We zagen en hoorden het weer deze week: het ging vaak over leiderschap. De vaak geplaagde leider, Jan Peter Balkenende probeerde weer eens waar hij erg matig in is. Leiderschap tonen, door schijnbaar zelfverzekerd uit te pakken richting een commissie die hij zelf had ingesteld. De inhoud doet er verder even niet toe.
Onze minister-president is een aardige, intelligente , soms zelfs gevatte man. In tijden van nood, en dat kon je toch wel zo noemen toen Jaap de Hoop Scheffer de politiek leider was van het CDA, nam hij het roer tot veler verrassing over. Hij was de nieuwe leider. Toe maar. En soms ging het goed als er een beroep kon worden gedaan op kwaliteiten als betrouwbaarheid, bescheidenheid, ongecompliceerdheid. Een beetje eenvoudige jongen van het platteland, ook nog eens calvinist en soms kan je dat maar beter hebben.
You see what you get.
Ik had erg met hem te doen deze week. Er werd een beroep gedaan op iets wat hij helemaal niet kan: een beetje handigheid, een beetje je verlies nemen, op tijd bij voorkeur, goed inschatten hoe de hazen, die jij niet hebt uitgekozen, mevrouw Hamer bijvoorbeeld, in paniek rondlopen bij het aanschouwen van komende grote nederlagen. Maar onze premier gaat recht staan, heeft wat flinke teksten, glijdt uit over elke opzichtig aanwezige bananenschil en zegt als toetje van deze week dat er niets aan de hand was, alles onder controle.
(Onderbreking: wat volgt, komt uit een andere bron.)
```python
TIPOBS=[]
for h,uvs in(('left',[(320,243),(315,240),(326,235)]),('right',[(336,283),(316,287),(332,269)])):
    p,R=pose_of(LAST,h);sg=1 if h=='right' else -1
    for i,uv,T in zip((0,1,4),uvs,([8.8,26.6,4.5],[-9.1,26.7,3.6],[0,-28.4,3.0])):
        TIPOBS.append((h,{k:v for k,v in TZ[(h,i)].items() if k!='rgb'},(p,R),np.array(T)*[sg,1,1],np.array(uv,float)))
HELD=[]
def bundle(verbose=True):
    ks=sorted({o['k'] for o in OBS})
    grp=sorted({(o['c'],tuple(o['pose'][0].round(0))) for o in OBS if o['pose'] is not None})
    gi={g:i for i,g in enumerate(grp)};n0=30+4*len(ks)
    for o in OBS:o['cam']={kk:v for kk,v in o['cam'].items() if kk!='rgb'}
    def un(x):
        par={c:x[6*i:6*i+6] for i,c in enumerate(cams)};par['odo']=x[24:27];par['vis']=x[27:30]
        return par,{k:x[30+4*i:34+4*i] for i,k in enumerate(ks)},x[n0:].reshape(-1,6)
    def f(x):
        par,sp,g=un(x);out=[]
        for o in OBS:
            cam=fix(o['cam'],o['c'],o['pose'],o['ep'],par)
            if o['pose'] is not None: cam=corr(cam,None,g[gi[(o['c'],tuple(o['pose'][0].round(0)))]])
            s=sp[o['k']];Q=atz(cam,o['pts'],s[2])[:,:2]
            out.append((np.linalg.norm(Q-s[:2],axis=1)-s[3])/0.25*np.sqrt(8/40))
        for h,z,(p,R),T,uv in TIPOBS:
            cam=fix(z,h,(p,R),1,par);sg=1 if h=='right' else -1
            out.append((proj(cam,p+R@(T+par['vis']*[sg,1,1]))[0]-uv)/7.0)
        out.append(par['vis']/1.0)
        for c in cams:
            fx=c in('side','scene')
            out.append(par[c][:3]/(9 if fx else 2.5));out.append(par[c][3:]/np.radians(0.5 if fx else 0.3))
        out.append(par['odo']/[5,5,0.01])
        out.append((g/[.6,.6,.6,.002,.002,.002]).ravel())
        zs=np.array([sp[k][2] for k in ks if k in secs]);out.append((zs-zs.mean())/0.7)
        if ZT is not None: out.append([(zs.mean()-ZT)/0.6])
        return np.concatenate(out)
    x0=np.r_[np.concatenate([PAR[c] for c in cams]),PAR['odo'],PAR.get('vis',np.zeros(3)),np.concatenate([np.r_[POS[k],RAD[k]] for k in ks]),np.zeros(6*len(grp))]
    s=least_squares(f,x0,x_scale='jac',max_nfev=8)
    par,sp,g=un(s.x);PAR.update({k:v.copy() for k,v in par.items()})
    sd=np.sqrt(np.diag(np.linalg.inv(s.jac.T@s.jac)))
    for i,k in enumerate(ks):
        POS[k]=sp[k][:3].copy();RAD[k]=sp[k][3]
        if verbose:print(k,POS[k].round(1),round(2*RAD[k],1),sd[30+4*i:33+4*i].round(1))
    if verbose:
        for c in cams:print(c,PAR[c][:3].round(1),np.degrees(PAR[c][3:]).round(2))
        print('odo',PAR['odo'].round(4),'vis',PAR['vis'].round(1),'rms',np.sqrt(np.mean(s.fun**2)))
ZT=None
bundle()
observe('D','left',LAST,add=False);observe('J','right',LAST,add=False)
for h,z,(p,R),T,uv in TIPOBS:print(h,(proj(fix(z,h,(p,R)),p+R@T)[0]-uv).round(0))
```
Waarom ga je niet doen waar je goed in bent Jan Peter, denk ik dan. Macht, status? Ik kan het me bij de man niet voorstellen. Verantwoordelijkheidsgevoel, niet aanvoelen dat gelijk krijgen soms belangrijker is dan gelijk hebben, niet inzien dat anderen niet je sterke kanten waarderen omdat ze sterk zijn en je zwaktes gebruiken om er beter van te worden.
Jezelf zijn is soms ook inzien dat je iets niet kan.